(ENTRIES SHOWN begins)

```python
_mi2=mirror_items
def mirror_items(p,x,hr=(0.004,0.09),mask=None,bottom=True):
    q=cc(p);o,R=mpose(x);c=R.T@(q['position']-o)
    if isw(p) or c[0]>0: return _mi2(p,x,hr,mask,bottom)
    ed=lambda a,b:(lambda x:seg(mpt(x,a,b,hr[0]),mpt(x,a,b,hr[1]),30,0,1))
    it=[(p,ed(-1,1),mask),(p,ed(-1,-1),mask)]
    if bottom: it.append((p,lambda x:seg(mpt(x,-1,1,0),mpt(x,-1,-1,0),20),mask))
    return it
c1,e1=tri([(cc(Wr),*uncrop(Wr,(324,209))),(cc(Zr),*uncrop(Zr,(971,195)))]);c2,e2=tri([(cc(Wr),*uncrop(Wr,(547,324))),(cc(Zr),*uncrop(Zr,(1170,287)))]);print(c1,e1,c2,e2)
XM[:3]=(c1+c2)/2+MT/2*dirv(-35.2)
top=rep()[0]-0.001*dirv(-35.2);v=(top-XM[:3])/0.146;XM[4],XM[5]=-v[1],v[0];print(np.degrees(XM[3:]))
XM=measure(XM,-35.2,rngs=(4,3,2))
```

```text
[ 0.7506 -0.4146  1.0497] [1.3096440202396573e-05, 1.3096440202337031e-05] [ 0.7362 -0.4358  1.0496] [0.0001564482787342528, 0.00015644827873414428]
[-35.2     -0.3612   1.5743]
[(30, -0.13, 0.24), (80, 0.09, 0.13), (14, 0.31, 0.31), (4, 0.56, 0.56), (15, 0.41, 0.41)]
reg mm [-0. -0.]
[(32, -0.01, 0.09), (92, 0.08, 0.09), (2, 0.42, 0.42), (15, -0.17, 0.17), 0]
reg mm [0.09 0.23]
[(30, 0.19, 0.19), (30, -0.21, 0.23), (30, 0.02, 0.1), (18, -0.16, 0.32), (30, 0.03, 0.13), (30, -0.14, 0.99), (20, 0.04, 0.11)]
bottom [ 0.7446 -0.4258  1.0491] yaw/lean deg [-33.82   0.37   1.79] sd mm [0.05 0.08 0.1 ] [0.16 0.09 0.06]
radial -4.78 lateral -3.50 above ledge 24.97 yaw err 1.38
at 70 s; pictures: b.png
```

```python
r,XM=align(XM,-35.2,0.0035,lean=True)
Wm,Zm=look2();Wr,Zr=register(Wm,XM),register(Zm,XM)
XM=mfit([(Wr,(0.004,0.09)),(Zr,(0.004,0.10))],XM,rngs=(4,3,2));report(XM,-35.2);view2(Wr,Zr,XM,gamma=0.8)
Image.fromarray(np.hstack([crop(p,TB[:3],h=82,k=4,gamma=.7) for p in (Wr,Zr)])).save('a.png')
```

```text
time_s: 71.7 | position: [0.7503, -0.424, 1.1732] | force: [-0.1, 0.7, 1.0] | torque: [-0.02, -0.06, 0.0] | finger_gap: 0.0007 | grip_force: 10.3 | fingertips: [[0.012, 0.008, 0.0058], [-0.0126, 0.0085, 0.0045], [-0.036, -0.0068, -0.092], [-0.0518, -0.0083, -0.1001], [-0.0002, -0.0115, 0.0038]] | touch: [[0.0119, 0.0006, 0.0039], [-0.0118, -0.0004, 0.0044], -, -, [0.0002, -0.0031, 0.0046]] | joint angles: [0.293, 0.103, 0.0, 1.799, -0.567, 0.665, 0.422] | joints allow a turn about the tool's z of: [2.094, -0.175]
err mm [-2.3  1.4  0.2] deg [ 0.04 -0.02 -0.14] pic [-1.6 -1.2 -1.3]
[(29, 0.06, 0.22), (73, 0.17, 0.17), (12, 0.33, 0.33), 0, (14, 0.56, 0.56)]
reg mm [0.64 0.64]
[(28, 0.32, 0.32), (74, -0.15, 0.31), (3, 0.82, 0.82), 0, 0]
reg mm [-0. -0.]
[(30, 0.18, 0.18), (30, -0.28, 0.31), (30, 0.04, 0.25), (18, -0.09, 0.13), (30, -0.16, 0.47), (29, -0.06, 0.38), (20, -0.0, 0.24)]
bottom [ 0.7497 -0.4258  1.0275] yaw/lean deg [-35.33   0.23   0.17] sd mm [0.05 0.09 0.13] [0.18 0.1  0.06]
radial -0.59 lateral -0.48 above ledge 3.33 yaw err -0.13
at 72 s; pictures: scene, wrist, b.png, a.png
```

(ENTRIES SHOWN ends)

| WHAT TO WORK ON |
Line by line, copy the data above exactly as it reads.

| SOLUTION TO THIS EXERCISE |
```python
_mi2=mirror_items
def mirror_items(p,x,hr=(0.004,0.09),mask=None,bottom=True):
    q=cc(p);o,R=mpose(x);c=R.T@(q['position']-o)
    if isw(p) or c[0]>0: return _mi2(p,x,hr,mask,bottom)
    ed=lambda a,b:(lambda x:seg(mpt(x,a,b,hr[0]),mpt(x,a,b,hr[1]),30,0,1))
    it=[(p,ed(-1,1),mask),(p,ed(-1,-1),mask)]
    if bottom: it.append((p,lambda x:seg(mpt(x,-1,1,0),mpt(x,-1,-1,0),20),mask))
    return it
c1,e1=tri([(cc(Wr),*uncrop(Wr,(324,209))),(cc(Zr),*uncrop(Zr,(971,195)))]);c2,e2=tri([(cc(Wr),*uncrop(Wr,(547,324))),(cc(Zr),*uncrop(Zr,(1170,287)))]);print(c1,e1,c2,e2)
XM[:3]=(c1+c2)/2+MT/2*dirv(-35.2)
top=rep()[0]-0.001*dirv(-35.2);v=(top-XM[:3])/0.146;XM[4],XM[5]=-v[1],v[0];print(np.degrees(XM[3:]))
XM=measure(XM,-35.2,rngs=(4,3,2))
```

```text
[ 0.7506 -0.4146  1.0497] [1.3096440202396573e-05, 1.3096440202337031e-05] [ 0.7362 -0.4358  1.0496] [0.0001564482787342528, 0.00015644827873414428]
[-35.2     -0.3612   1.5743]
[(30, -0.13, 0.24), (80, 0.09, 0.13), (14, 0.31, 0.31), (4, 0.56, 0.56), (15, 0.41, 0.41)]
reg mm [-0. -0.]
[(32, -0.01, 0.09), (92, 0.08, 0.09), (2, 0.42, 0.42), (15, -0.17, 0.17), 0]
reg mm [0.09 0.23]
[(30, 0.19, 0.19), (30, -0.21, 0.23), (30, 0.02, 0.1), (18, -0.16, 0.32), (30, 0.03, 0.13), (30, -0.14, 0.99), (20, 0.04, 0.11)]
bottom [ 0.7446 -0.4258  1.0491] yaw/lean deg [-33.82   0.37   1.79] sd mm [0.05 0.08 0.1 ] [0.16 0.09 0.06]
radial -4.78 lateral -3.50 above ledge 24.97 yaw err 1.38
at 70 s; pictures: b.png
```

```python
r,XM=align(XM,-35.2,0.0035,lean=True)
Wm,Zm=look2();Wr,Zr=register(Wm,XM),register(Zm,XM)
XM=mfit([(Wr,(0.004,0.09)),(Zr,(0.004,0.10))],XM,rngs=(4,3,2));report(XM,-35.2);view2(Wr,Zr,XM,gamma=0.8)
Image.fromarray(np.hstack([crop(p,TB[:3],h=82,k=4,gamma=.7) for p in (Wr,Zr)])).save('a.png')
```

```text
time_s: 71.7 | position: [0.7503, -0.424, 1.1732] | force: [-0.1, 0.7, 1.0] | torque: [-0.02, -0.06, 0.0] | finger_gap: 0.0007 | grip_force: 10.3 | fingertips: [[0.012, 0.008, 0.0058], [-0.0126, 0.0085, 0.0045], [-0.036, -0.0068, -0.092], [-0.0518, -0.0083, -0.1001], [-0.0002, -0.0115, 0.0038]] | touch: [[0.0119, 0.0006, 0.0039], [-0.0118, -0.0004, 0.0044], -, -, [0.0002, -0.0031, 0.0046]] | joint angles: [0.293, 0.103, 0.0, 1.799, -0.567, 0.665, 0.422] | joints allow a turn about the tool's z of: [2.094, -0.175]
err mm [-2.3  1.4  0.2] deg [ 0.04 -0.02 -0.14] pic [-1.6 -1.2 -1.3]
[(29, 0.06, 0.22), (73, 0.17, 0.17), (12, 0.33, 0.33), 0, (14, 0.56, 0.56)]
reg mm [0.64 0.64]
[(28, 0.32, 0.32), (74, -0.15, 0.31), (3, 0.82, 0.82), 0, 0]
reg mm [-0. -0.]
[(30, 0.18, 0.18), (30, -0.28, 0.31), (30, 0.04, 0.25), (18, -0.09, 0.13), (30, -0.16, 0.47), (29, -0.06, 0.38), (20, -0.0, 0.24)]
bottom [ 0.7497 -0.4258  1.0275] yaw/lean deg [-35.33   0.23   0.17] sd mm [0.05 0.09 0.13] [0.18 0.1  0.06]
radial -0.59 lateral -0.48 above ledge 3.33 yaw err -0.13
at 72 s; pictures: scene, wrist, b.png, a.png
```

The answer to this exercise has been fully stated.